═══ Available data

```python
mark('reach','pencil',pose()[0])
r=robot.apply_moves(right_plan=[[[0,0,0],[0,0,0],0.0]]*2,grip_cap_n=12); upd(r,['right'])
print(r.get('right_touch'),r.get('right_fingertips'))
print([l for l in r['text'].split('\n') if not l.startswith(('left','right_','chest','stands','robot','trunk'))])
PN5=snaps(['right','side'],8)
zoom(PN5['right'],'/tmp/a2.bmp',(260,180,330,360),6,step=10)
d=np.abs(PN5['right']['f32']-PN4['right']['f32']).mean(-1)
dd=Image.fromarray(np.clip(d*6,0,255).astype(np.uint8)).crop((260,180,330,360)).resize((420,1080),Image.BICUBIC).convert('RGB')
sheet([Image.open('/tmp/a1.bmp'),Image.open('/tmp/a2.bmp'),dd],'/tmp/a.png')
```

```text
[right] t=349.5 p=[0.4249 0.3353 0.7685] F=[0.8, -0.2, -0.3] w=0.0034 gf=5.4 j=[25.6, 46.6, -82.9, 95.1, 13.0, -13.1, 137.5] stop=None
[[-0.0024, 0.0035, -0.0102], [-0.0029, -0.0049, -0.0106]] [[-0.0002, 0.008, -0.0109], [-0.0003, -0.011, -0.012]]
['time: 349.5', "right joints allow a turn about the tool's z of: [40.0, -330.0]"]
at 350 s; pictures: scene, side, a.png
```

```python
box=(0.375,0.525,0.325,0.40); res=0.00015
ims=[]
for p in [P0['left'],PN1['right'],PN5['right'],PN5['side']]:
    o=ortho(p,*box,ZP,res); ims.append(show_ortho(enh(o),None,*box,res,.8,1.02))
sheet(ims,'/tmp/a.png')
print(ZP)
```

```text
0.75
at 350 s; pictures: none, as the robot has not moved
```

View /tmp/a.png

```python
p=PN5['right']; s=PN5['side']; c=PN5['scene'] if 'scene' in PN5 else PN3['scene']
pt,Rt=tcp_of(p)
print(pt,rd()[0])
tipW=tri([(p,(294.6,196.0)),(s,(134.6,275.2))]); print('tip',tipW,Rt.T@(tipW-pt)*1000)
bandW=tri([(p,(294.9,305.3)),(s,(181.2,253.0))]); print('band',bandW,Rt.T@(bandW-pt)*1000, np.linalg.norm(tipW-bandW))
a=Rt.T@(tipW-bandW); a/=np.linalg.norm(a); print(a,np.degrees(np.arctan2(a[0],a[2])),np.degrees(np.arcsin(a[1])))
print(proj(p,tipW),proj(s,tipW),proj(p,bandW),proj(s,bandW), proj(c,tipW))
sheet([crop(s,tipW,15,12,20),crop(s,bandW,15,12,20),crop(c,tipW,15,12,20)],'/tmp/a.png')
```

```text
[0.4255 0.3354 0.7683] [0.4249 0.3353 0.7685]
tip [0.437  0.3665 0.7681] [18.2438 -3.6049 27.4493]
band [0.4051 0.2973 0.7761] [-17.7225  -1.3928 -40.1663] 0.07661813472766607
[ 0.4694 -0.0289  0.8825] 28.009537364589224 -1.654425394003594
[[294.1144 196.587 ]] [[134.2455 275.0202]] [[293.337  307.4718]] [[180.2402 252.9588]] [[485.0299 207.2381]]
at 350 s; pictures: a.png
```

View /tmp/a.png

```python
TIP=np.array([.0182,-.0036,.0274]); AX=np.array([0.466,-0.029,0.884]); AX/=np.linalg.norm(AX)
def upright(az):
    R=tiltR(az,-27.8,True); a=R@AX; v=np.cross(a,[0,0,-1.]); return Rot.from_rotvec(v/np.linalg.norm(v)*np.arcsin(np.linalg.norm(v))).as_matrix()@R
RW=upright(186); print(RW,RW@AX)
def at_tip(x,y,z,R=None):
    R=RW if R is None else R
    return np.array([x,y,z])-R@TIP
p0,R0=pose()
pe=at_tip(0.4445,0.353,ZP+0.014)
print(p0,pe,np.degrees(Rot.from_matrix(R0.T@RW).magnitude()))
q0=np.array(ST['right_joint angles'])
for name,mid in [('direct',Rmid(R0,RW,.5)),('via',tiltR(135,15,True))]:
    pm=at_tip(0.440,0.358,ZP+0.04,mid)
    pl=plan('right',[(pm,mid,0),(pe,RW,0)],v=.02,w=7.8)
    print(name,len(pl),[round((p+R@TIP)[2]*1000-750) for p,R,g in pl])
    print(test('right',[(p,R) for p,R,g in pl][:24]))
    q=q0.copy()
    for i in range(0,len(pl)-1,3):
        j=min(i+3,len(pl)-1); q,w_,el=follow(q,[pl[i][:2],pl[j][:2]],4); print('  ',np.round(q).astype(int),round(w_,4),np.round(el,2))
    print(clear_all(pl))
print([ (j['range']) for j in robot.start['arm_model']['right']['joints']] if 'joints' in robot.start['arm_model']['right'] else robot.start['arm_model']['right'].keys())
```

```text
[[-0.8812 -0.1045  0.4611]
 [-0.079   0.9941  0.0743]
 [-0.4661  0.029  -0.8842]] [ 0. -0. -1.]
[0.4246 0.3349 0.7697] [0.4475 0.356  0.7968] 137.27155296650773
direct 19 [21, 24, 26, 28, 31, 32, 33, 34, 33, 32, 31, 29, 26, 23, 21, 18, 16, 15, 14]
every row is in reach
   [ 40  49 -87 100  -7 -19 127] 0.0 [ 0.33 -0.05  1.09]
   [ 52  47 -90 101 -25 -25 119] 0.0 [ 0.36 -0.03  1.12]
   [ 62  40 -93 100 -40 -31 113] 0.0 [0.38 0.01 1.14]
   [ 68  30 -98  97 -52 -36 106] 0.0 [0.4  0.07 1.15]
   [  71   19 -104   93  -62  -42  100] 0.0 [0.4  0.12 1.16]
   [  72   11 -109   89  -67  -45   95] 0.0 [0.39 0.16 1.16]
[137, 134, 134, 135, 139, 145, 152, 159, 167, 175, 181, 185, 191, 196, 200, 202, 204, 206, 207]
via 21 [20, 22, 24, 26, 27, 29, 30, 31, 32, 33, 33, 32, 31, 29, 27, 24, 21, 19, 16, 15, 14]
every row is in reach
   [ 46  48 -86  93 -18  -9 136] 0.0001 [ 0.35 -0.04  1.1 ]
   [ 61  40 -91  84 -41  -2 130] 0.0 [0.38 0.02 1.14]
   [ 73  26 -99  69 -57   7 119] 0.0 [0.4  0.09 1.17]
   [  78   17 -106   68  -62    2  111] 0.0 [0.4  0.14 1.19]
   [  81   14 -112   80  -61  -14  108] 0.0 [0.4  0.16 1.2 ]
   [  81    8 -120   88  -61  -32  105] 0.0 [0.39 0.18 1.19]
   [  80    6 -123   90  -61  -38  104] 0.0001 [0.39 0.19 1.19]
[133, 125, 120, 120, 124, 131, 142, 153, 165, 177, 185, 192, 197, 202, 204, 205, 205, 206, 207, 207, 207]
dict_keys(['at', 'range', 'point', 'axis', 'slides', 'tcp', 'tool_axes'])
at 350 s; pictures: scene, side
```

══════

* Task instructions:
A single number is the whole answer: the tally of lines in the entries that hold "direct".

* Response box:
2